How Tech is Helping Us (and Itself) Go Green

The world is a pretty cool place, and one never knows what they might find: a cool record store, a new favorite trail, a great café.  And with all of these cool things to do and see, it is not only tech’s responsibility to help you find them and make them more accessible and fun (in our opinion), but to make sure that the world is there for you to enjoy in the first place.

Each day new innovations are concocted to help people live cleaner more efficient lives, with a limited footprint, and it is incredibly cool to see technology companies  are not only creating great green gadgets, but also how they are leading by example as well. Here are a few of our favorite green tech tid-bits.

Beautifying Data

We love advanced data and analytics, but there is no way around the fact that they require a quite a lot of “juice.” And as such, tons of data centers are switching from the good old-fashioned grid to hip new fuel cells.

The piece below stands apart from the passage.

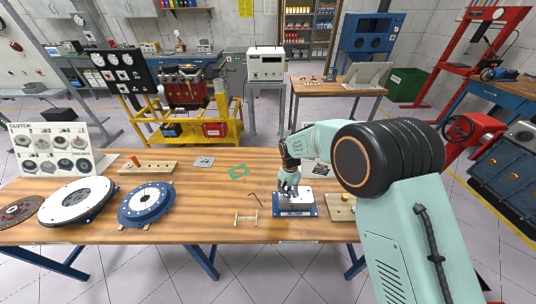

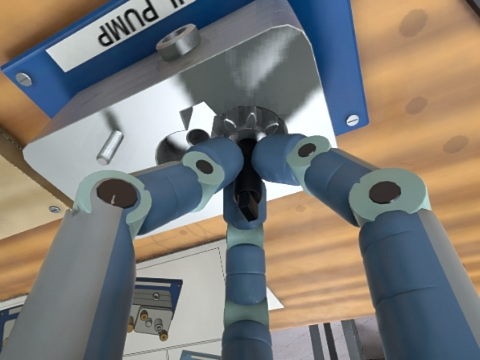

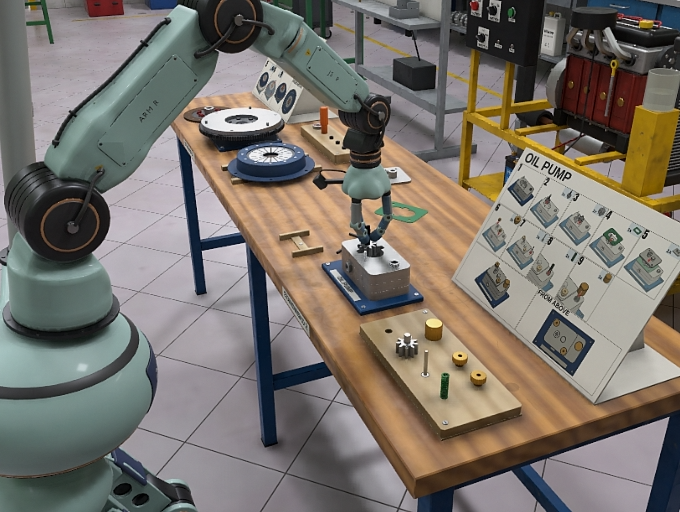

Take CenturyLink for example, who just installed a brand new fleet of fuel cells to become a mean, clean, less dependent on the grid, data machine. Data never ceases to amaze.

Paper Power Plant

Books are old school, but everyday e-readers and other new age devices are proving they are not. And thanks to innovative teams over at Disney Research, people may soon be able to power their devices just by running their hands over their device’s screen by way of flexible, flat power generators that can be plopped right into common tech products. Brings a whole new meaning to renewable energy.

Green Tech Goes Mainstream

Much like almost any emerging field, green technology has become more wide spread, and thus cheaper over time. Of course, installing a massive solar field in your backyard will still cost a pretty penny, but  going green is not nearly as cost prohibitive as it once was.

For example, Nest is taking home heating to a whole new level with their smart thermostats, while companies such as Belkin are keeping your wasted energy under control with smart socket technology, all for a fraction of the cost that early solar tech was (which is of course what we like to hear).